Nigeria’s energy supply falls to 86,450MWh as grid problem lingers
Nigeria’s electricity supply plummeted on Sunday, 24th April 2022, following a significant downturn in power generated by the Nigerian generating companies. According to information from the Transmission Company of Nigeria (TCN), a total of 86,450.66MWh of energy was supplied on Sunday.
Energy supplied on the day under review represents a 9.4% decline compared to the 95,398.71MWh, which was supplied in the previous day and also represents the lowest electricity supply in six days.
Nigeria’s electricity supply has been dwindling in recent weeks, following multiple disruptions of the national grid, causing nationwide blackouts. Energy generation on Sunday, dipped by 9.3% to 87,600.87MWh against 96,616.27MWh generated in the previous day.
Meanwhile, energy generation peaked at 4,092.7MW on Sunday, which is 4.7% lower than the 4,296.7MW recorded during the previous day, while off-generation also declined by 31.7% to 2,561.3MW.
Nigeria’s energy generation continues to fall below the required 105,000MWh electricity generation in other to record a relatively stable power supply.

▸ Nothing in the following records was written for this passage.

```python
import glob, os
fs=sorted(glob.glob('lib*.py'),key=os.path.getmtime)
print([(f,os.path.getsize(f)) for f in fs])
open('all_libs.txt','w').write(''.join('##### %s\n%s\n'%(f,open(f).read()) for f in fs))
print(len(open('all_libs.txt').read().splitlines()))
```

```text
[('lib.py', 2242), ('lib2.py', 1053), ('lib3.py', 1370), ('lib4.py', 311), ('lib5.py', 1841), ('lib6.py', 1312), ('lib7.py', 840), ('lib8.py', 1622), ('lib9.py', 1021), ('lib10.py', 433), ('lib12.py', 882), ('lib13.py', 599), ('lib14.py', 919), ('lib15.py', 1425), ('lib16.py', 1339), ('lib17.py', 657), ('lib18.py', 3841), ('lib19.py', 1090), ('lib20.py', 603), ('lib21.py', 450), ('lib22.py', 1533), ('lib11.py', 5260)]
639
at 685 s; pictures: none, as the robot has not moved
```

Highlight (24th April 2022)
Peak generation – 4,092.7MW (-4.7%)
Off-peak generation – 2,561.3MW (-31.7%)
Energy generated – 87,600.87MWh (-9.3%)
Energy sent out – 86,450.66MWh (-9.4%)
Also, the highest frequency for the day was 51.54Hz, while the lowest frequency was 49.04Hz. Meanwhile, 98.69% of the total energy generated on Sunday was sent out, which is lower than 98.74% sent out in the previous day.
Meanwhile, Federal Competition and Consumer Protection Commission (FCCPC), has insisted that consumers should be billed according to the hours of electricity supplied with respect to the approved band classification and have the right to contest the tariff band classification they have been assigned.
Why this matters
Electricity is an essential need of many Nigerians and their businesses, especially given the surge in the price of diesel and recent fuel scarcity across the country. The cost of power in the country has gone up and is further exacerbated with constant disruption in electricity supply.